Efforts to include parents in a recruitment communications flow may need to happen earlier and be more specific. While colleges and universities have been reaching out to high school freshman, sophomores and even to middle-schoolers in hopes of garnering early loyalty, most of these children are not yet prepared to seriously think about life after high school. However, communications to parents in the junior or senior year are often the first effort to engage these important influencers in thinking about how institutions truly differ from one another and how families can navigate the increasing costs of attendance—and it’s often too late for parents to prepare. Parents welcome early communications that support them in planning for college and helping their sons and daughters thoughtfully prepare.

Although parents are very interested in information about financial aid and scholarships, mass media advertising of scholarship programs does not make sense to them. How could everyone reading that newspaper be qualified for that scholarship program?
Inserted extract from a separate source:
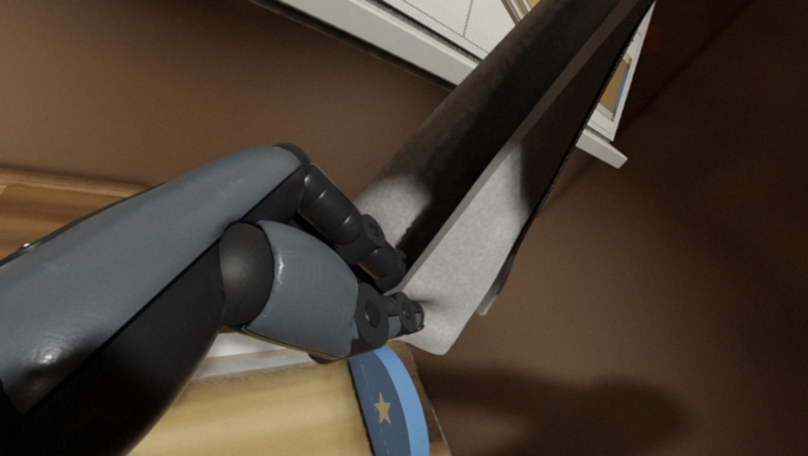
Such offers need to be announced through direct and personalized marketing. “You will qualify for a scholarship at our university.”
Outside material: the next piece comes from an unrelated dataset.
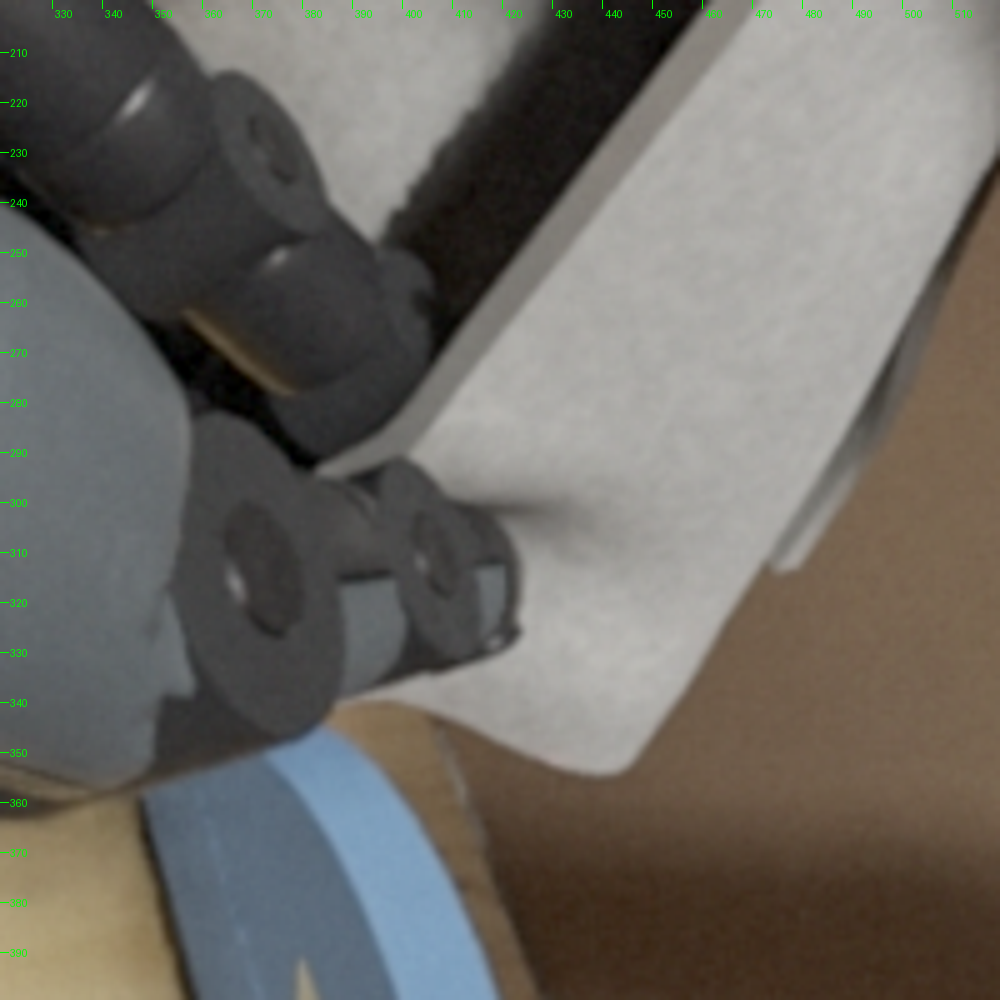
At the same time, parents seem open to encouraging consideration of institutions they had not heard of before, if that college or university were to offer their child a scholarship or other grant aid. As much as we might abhor the idea that our truly wonderful college may be selected largely on the basis of cost, that may be our current reality. While families may be willing to overlook sticker prices, they simply will not take assurances on faith that their child’s college of choice will be affordable.

Reminiscent of tough economic time in the past, parents will be most active in pushing their children to be realistic and practical about their choice of college and, more significantly, of college major. Colleges need to talk even more about return on investment. Liberal arts colleges may be big losers in this economy unless they can offer placement data that supports liberal arts as a route to jobs in the current economic environment. (Never mind that no one knows what that “current environment” will be when they graduate.) Several of the parents we spoke with were most clear when it came to the subject of college major: “My daughter is interested in history, but there’s no way that she’s going to major in history in college—she’d better study something that’s going to prepare her for a job.”

So what are parents, who only want the best for their children but face an ambiguous economic future themselves, to do? How do they balance the certain desire to invest in their children with the uncertainty of job insecurity, declining home value and diminished savings? Facing similar dilemmas fueled by decreasing endowment values, tightening budgets and uncertain support from donors and public funders, how can colleges and universities best help families?

The opportunities seem to lie where they’ve always been: As never before, institutions must be true to themselves, presenting a clear and coherent picture of how attendance there will contribute to a student’s personal and professional preparation. Most importantly, they must be transparent as early and as thoroughly as possible about what the true costs of attendance are and how families can manage their share of those costs.

The keys:

  • Presenting the value of attending your institution as a distinctive choice, to discourage the thinking that all colleges or universities are pretty much the same and to make the case that decisions based primarily on costs come with their own costs.
  • Clearly and openly communicating the outcomes and return on investment that result from attending your institution.
  • Supporting parents with timely and personalized support regarding ways they can manage the costs of attendance.
  • Working with parents in a respectful way to demonstrate that the institution, student and family are indeed partners in financing the costs of higher education.